Just like your onboarding content, you'll want to label all your related architectural docs to keep them organized.

3. Release process documentation

The other important set of documentation you'll want to create and store in Confluence is your release process and readiness docs. These are the documents that streamline your releases and help build a culture of continuous improvement, and are probably constantly evolving as you adopt new practices to improve your process. So you'll want to make sure everyone has access to the latest n' greatest – which is exactly what Confluence was built for.

 

There are three key elements to your release process documents:

  • Continuously refresh and improve – Every release should serve as a learning process for your team. As you improve your development velocity and release cadence, you'll want to keep your docs up-to-date. We use the info macro as a visual indicator of the page's relevance. 
  • Organize related docs – You'll want to document the relevant stakeholders, potential workarounds, and all the necessary comms that go out before and after a release. At Atlassian, we use separate child pages for all of this information. To show all of these related pages, add the children display macro to the top of your page. This macro shows all the subpages of your homepage, so you have quick access to the page you need.

  • Visualize the process - Team Calendars is an add-on for Confluence, made specifically to help teams track team leave, JIRA releases, and events in one place. Embed a calendar on your release readiness page to give everyone visibility into your release dates and avoid conflicts by seeing the whole team's availability on those dates. You can view by month, week, or on a timeline.

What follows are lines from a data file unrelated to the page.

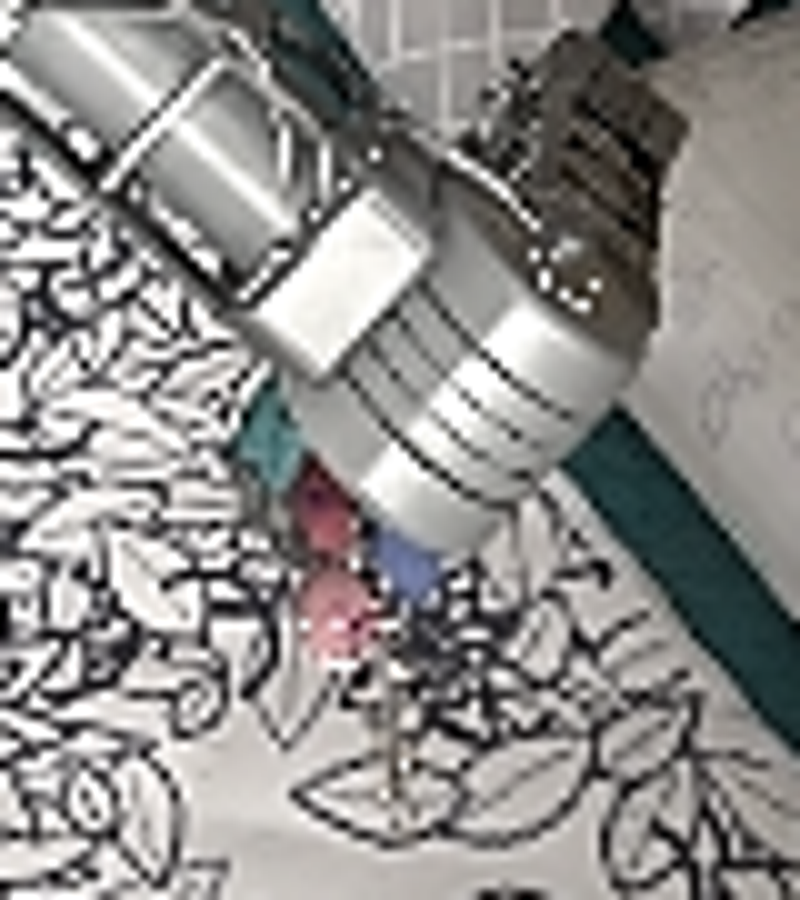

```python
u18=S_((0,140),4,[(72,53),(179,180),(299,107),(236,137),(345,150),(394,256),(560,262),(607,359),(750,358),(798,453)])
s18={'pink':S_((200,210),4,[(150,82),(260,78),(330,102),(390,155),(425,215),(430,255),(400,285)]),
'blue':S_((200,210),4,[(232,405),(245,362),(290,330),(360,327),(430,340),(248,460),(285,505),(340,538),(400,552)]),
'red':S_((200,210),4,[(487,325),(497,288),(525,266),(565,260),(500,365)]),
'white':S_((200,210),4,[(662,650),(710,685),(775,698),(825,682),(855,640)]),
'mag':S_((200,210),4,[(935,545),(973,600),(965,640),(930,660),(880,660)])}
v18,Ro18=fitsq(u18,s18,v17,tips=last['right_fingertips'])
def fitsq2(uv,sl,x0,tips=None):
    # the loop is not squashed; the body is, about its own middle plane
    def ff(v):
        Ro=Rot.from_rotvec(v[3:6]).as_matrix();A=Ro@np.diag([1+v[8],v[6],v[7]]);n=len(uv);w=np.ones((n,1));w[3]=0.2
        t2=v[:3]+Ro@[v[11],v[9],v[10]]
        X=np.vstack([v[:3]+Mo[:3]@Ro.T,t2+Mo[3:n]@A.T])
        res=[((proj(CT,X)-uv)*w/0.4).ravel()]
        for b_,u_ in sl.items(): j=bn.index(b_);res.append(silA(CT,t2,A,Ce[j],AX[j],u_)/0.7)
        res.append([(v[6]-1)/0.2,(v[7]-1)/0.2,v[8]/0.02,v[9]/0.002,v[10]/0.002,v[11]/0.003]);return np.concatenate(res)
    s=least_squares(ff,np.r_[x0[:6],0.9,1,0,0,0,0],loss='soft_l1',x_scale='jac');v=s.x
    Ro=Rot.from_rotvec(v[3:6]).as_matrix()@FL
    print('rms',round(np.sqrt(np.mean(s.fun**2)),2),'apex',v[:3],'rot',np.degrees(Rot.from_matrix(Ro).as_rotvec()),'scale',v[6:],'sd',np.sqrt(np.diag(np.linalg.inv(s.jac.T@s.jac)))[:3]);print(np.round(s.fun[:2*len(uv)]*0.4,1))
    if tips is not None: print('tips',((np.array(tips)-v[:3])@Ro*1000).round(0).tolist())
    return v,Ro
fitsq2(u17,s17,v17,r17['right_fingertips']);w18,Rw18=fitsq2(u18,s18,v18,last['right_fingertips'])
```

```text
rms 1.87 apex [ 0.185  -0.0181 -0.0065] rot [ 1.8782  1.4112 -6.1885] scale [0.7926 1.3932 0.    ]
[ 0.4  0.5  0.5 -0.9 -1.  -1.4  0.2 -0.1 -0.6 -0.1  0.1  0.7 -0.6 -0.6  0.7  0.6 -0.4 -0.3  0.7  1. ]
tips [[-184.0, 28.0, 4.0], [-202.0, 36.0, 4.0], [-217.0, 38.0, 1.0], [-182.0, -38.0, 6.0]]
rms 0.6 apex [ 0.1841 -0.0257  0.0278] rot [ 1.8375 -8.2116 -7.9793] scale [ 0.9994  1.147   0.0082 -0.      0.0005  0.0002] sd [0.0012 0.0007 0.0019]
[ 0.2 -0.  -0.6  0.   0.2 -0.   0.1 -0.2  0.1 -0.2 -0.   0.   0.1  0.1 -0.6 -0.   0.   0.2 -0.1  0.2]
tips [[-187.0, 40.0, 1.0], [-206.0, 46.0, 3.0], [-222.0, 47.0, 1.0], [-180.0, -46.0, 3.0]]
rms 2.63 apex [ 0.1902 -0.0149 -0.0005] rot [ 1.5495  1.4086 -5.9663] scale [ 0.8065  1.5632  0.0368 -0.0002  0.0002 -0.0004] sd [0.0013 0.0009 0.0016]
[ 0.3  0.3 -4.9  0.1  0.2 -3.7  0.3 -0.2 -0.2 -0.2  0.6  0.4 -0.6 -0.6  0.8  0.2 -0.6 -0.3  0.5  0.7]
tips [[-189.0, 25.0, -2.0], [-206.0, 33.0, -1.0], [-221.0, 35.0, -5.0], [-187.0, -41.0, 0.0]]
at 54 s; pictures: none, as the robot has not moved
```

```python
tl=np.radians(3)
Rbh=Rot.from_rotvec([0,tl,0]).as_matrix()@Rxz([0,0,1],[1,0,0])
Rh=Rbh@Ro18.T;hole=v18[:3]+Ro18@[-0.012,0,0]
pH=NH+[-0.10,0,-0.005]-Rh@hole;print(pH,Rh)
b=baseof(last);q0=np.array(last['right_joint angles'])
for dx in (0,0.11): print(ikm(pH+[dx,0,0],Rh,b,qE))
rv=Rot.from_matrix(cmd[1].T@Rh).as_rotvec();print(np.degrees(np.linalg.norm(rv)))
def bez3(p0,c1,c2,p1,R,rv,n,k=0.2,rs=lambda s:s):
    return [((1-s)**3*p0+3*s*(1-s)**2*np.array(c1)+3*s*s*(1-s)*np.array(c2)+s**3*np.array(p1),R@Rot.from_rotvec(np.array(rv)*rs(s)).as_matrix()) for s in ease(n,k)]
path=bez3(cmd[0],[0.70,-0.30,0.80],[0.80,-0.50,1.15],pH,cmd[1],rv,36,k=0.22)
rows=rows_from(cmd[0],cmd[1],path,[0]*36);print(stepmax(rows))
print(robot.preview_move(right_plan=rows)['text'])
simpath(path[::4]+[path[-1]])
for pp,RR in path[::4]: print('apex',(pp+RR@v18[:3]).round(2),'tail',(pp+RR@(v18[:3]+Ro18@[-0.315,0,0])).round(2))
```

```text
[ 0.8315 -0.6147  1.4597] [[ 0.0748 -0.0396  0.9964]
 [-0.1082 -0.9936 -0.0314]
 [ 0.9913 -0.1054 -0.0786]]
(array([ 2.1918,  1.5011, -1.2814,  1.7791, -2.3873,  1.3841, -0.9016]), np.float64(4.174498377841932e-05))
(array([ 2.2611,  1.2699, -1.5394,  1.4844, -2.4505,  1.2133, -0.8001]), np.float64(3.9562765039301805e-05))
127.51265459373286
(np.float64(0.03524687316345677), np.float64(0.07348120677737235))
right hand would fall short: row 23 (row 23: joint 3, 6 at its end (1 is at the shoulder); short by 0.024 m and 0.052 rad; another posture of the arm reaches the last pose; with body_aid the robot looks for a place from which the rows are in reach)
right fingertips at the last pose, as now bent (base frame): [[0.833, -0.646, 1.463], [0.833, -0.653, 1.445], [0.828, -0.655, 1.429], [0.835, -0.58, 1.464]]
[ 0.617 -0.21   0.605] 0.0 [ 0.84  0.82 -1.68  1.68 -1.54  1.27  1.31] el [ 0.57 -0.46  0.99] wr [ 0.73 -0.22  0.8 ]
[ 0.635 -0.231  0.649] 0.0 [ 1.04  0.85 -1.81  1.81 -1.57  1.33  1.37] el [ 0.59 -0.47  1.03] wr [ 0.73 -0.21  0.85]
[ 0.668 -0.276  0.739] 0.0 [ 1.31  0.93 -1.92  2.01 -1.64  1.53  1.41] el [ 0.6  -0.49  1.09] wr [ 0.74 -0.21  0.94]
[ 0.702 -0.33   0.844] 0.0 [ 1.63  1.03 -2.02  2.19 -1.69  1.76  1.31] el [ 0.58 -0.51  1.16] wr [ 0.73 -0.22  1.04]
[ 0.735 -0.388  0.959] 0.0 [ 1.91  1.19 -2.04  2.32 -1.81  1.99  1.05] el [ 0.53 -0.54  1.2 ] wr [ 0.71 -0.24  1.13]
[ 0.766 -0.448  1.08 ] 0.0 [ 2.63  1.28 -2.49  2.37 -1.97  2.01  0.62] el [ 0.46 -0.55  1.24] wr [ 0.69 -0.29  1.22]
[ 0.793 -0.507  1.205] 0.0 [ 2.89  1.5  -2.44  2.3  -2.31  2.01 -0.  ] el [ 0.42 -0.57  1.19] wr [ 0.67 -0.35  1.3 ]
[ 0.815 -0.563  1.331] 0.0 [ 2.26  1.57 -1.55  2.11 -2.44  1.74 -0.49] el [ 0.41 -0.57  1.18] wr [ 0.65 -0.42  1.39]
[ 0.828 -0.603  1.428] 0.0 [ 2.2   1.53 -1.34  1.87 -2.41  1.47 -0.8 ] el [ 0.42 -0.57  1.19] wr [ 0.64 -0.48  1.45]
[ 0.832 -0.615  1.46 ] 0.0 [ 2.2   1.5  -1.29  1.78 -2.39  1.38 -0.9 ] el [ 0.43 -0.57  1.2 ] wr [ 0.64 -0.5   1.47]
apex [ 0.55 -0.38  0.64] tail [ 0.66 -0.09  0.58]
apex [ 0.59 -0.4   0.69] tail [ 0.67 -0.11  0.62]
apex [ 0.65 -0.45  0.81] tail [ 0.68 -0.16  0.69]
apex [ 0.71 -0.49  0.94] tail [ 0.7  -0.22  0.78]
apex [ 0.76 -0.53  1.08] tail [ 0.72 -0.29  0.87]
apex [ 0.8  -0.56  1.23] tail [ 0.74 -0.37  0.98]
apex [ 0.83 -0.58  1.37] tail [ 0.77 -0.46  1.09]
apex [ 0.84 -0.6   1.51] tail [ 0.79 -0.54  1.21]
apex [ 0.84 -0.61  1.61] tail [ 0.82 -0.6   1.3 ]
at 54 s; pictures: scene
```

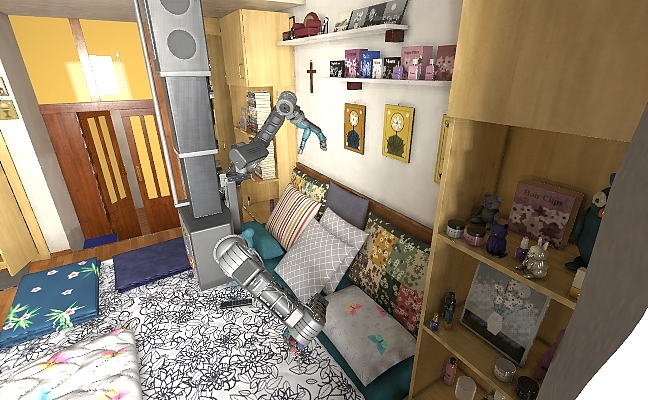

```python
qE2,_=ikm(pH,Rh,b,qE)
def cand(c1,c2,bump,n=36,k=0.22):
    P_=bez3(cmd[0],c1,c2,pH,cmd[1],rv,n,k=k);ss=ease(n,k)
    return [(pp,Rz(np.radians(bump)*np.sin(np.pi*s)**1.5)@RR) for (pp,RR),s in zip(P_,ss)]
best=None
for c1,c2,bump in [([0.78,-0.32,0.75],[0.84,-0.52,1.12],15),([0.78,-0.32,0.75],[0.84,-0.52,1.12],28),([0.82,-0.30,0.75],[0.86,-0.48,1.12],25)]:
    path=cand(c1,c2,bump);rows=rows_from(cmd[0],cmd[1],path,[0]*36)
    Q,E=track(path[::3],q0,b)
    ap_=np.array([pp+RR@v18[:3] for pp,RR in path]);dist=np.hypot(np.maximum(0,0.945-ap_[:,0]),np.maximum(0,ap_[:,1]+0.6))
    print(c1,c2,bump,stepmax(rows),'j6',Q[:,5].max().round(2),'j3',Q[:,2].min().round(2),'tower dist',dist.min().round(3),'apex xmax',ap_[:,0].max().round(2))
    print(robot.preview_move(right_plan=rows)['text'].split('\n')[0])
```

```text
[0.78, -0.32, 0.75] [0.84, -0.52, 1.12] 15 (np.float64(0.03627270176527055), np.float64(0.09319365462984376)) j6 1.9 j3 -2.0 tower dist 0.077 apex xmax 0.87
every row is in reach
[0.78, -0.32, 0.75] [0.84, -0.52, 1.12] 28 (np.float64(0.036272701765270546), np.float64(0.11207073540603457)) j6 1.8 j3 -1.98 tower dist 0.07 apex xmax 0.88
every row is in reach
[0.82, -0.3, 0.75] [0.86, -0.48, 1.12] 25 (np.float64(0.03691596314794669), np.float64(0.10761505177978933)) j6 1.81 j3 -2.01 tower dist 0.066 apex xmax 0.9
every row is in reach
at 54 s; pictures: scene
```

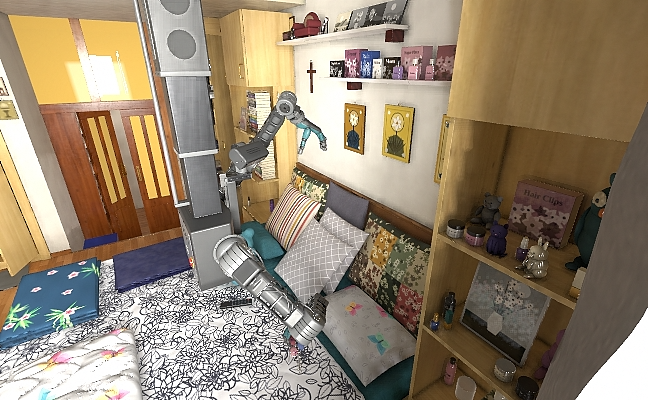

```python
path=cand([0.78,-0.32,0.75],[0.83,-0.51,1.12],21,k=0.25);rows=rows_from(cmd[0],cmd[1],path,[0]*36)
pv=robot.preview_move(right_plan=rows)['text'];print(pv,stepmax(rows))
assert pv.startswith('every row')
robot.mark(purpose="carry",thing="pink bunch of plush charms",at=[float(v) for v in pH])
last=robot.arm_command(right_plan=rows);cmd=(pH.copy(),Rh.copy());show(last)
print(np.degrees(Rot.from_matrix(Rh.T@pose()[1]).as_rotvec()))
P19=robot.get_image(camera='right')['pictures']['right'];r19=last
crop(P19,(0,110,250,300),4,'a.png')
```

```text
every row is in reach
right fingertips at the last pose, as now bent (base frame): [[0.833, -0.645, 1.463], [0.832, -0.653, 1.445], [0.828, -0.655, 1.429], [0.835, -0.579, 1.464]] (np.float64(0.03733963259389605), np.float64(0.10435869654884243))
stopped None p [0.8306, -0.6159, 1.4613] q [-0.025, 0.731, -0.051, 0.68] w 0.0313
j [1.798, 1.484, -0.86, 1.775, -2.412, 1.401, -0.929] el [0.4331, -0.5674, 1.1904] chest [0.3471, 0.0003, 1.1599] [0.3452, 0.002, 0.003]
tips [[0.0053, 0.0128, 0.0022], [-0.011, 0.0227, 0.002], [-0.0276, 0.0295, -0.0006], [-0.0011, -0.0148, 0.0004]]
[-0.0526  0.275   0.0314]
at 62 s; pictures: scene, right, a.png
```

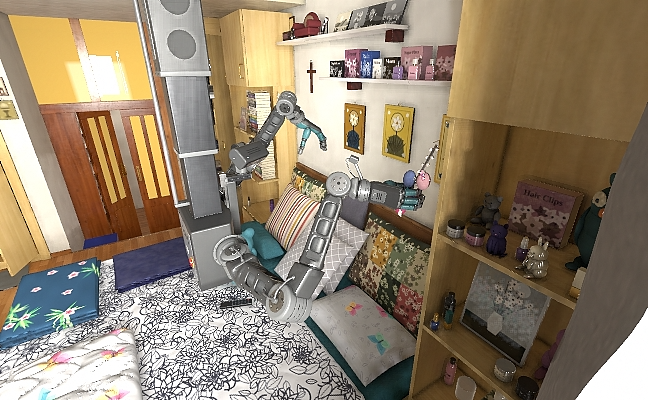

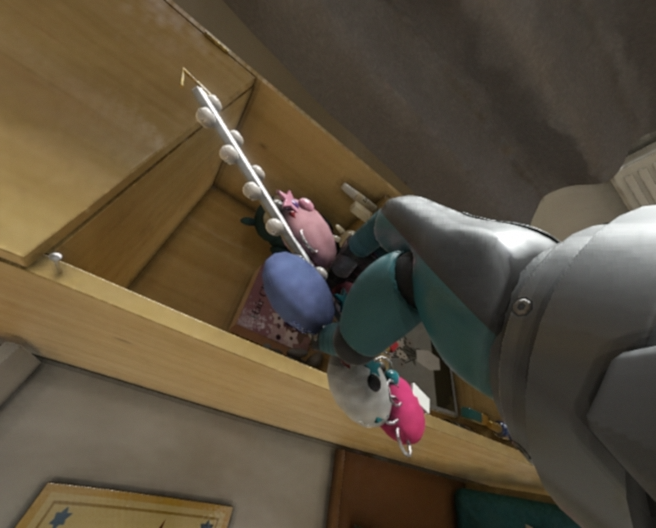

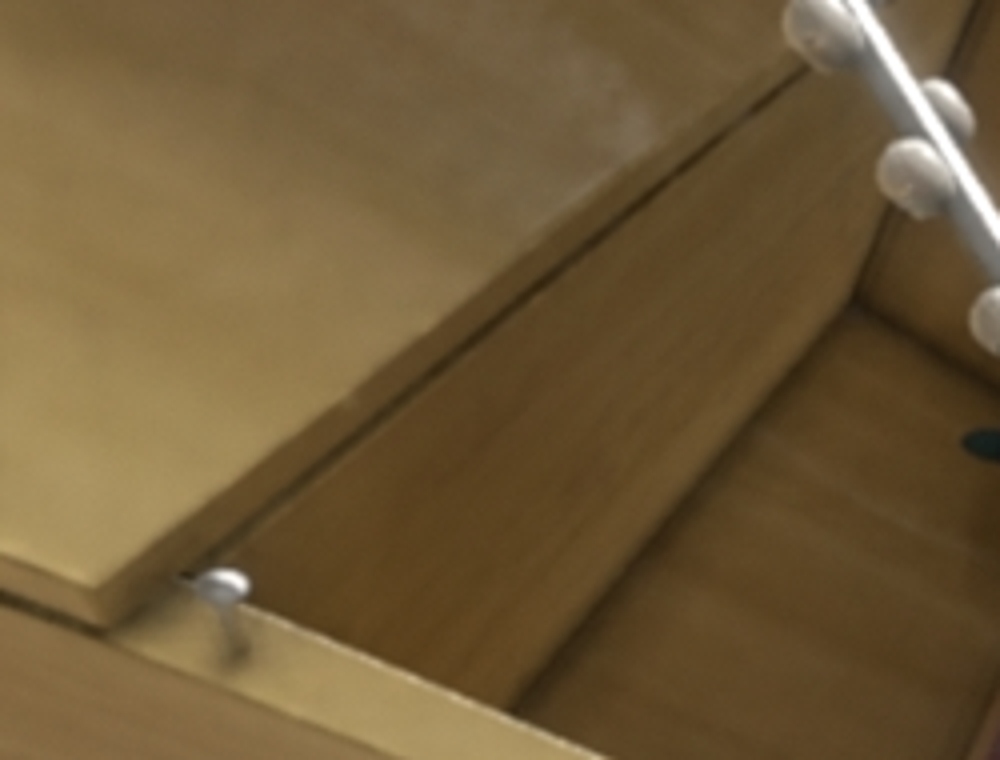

At a glance: what did you just learn?

Having a rich, reliable, centralized set of technical documentation might not be the sexiest aspect of your development team, but it can help your team move faster and go from good to great. Here's a quick recap of what we covered:

This post is part of our latest collection, A Software Team’s Guide to Confluence. Click the lovely green button below to see more.

 

Hungry for more?

Download the Software Team’s Guide to Confluence ebook to see all our tips in one place, then watch the blogs in this space to get notified when new tips articles like this are posted. And if that's still not enough, sign up for Confluence Insiders – our monthly newsletter covering all things Confluence.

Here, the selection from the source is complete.